COMMITTEE ON EDUCATION,
HOUSE OF REPRESENTATIVES,
Wednesday, January 14, 1925.

The committee met at 10.30 o'clock a. m., Hon. Frederick W. Dallinger (chairman) presiding.

The CHAIRMAN. I called this meeting to give Congressman Cramton a hearing on the bill introduced by him, H. R. 10604, relating to Howard University.

The bill reads as follows:

Be it enacted, etc., That section 8 of an act entitled “An act to incorporate the Howard University in the District of Columbia," approved March 2, 1867, be amended to read as follows:

"SEC. 8. Annual appropriations are hereby authorized to aid in the construction, development, improvement, and maintenance of the university, no part of which shall be used for religious instruction.
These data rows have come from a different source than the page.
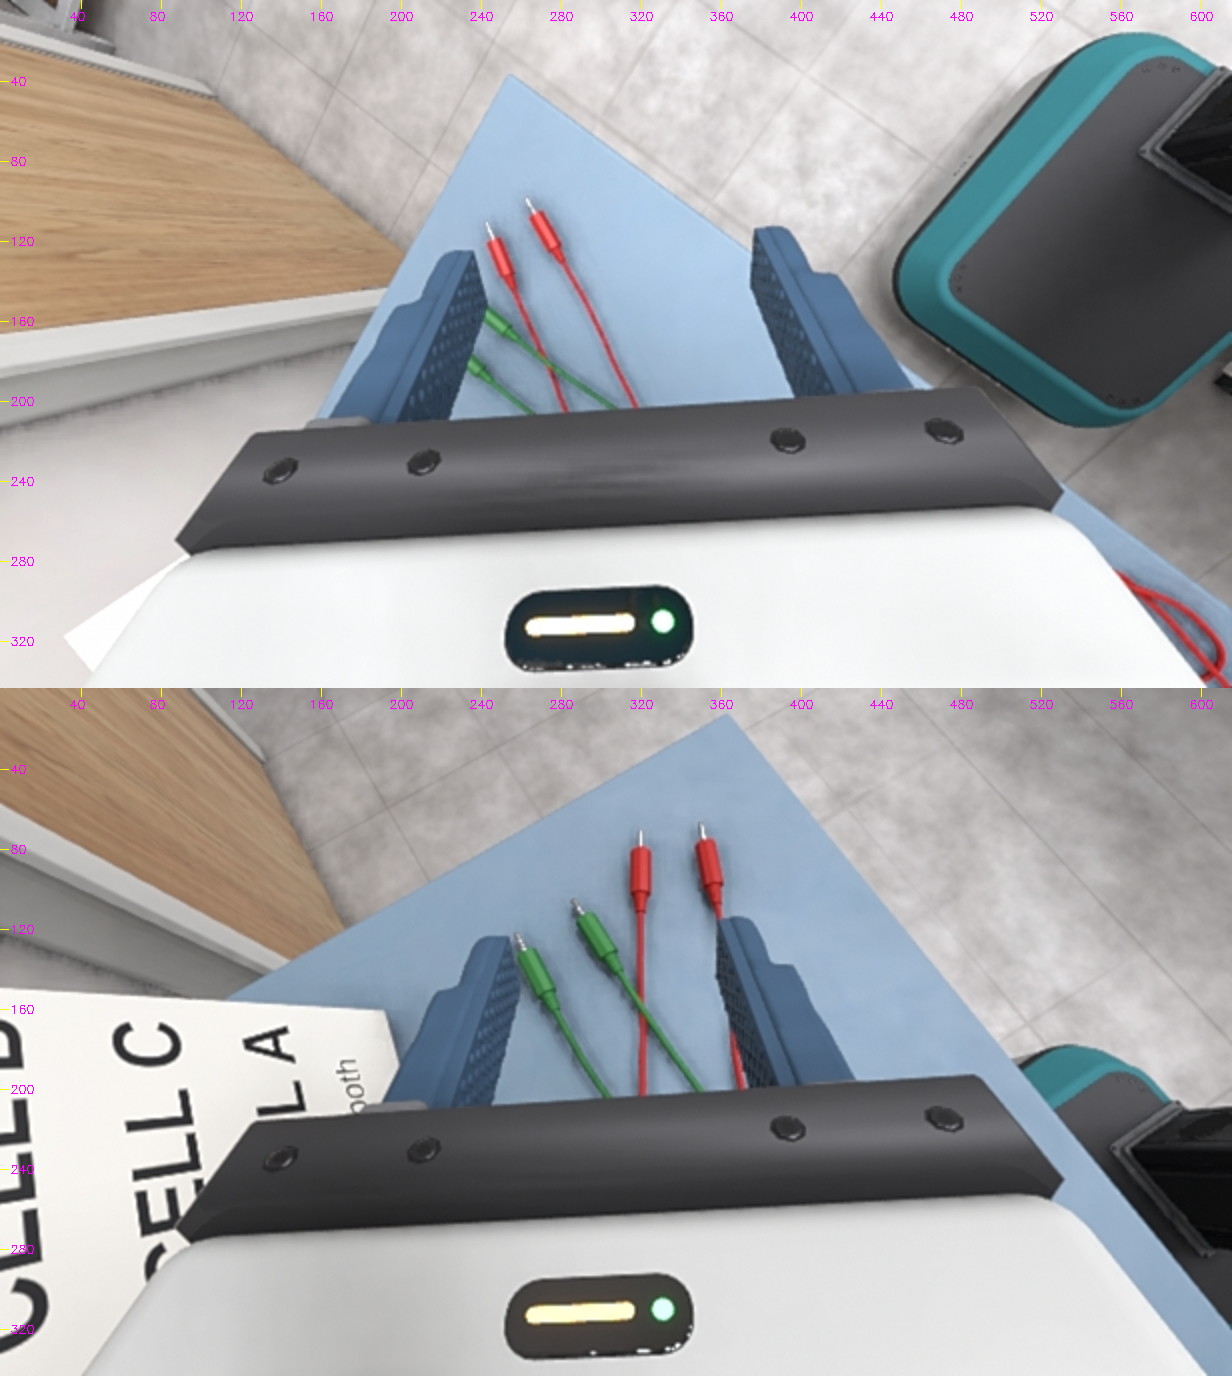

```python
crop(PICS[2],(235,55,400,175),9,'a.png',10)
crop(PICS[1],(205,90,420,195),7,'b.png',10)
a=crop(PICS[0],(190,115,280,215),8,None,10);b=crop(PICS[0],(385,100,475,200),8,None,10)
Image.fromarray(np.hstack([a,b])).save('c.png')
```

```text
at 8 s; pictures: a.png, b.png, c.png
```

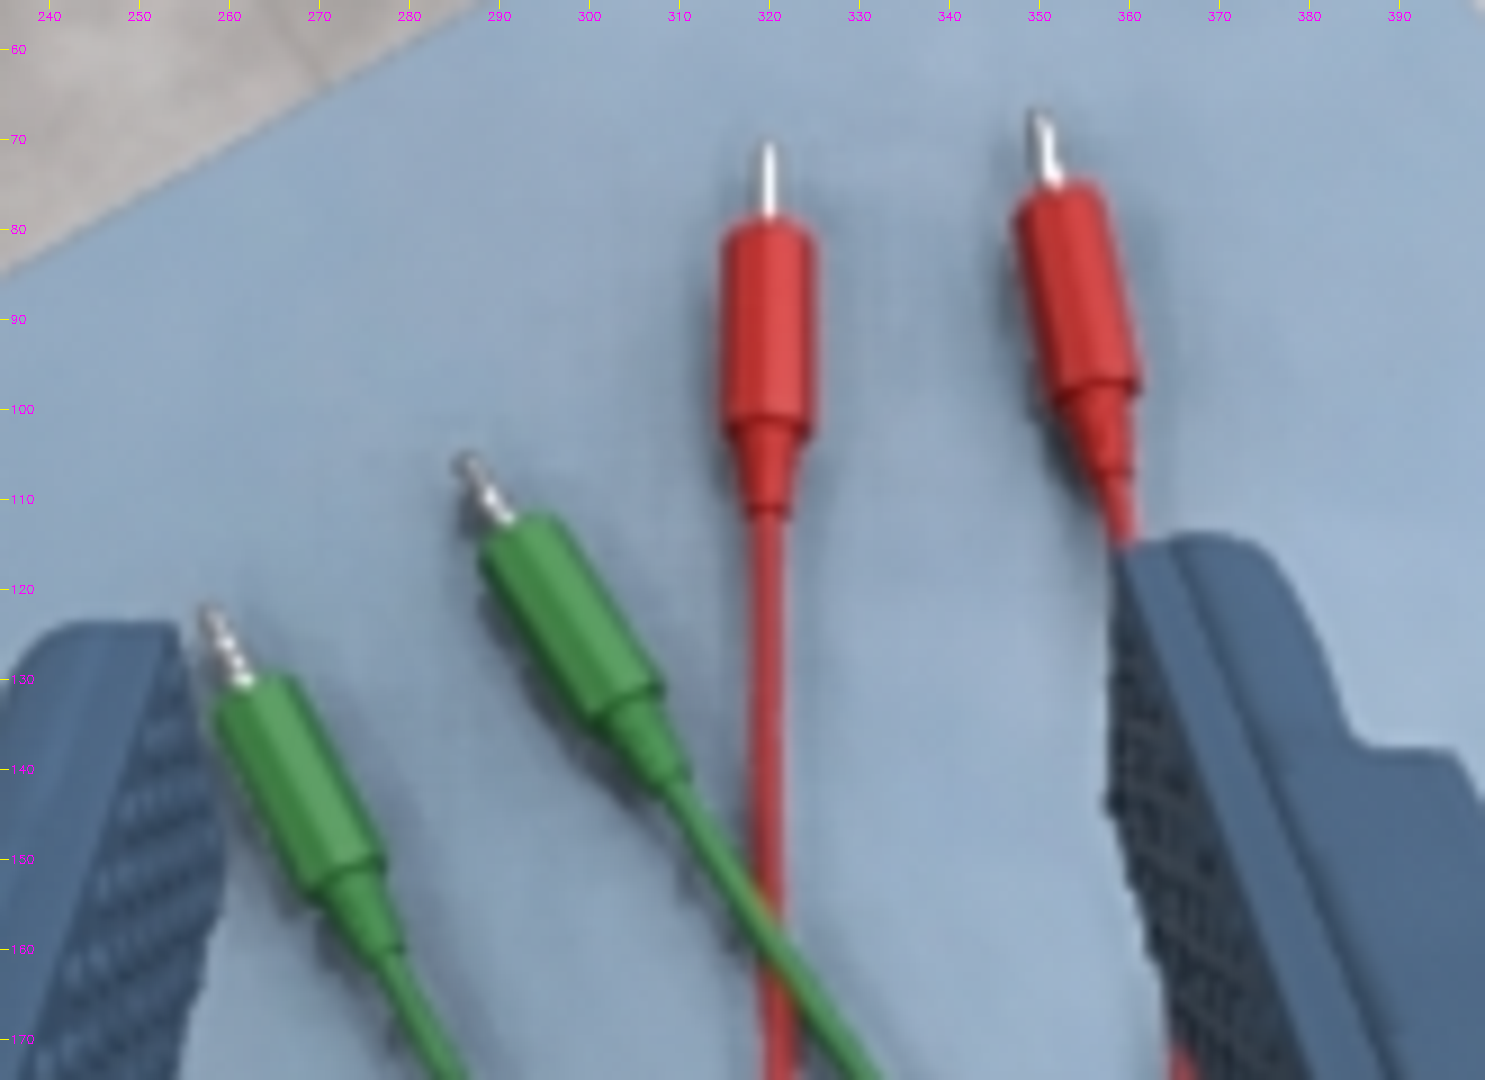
The university shall at all times be open to inspection by the Bureau of Education and shall be inspected by the said bureau at least once each year. An annual report, making a full exhibit of the affairs of the university, shall be presented to Congress each year in the report of the Bureau of Education."

STATEMENT OF HON. LOUIS C. CRAMTON, A REPRESENTATIVE IN CONGRESS FROM THE STATE OF MICHIGAN

Mr. CRAMTON. Mr. Chairman, I appreciate very much the kindness of the committee in so promptly giving us a hearing on this bill, and I want to reciprocate by condensing what we have to present, as far as possible, and will not unduly detain you.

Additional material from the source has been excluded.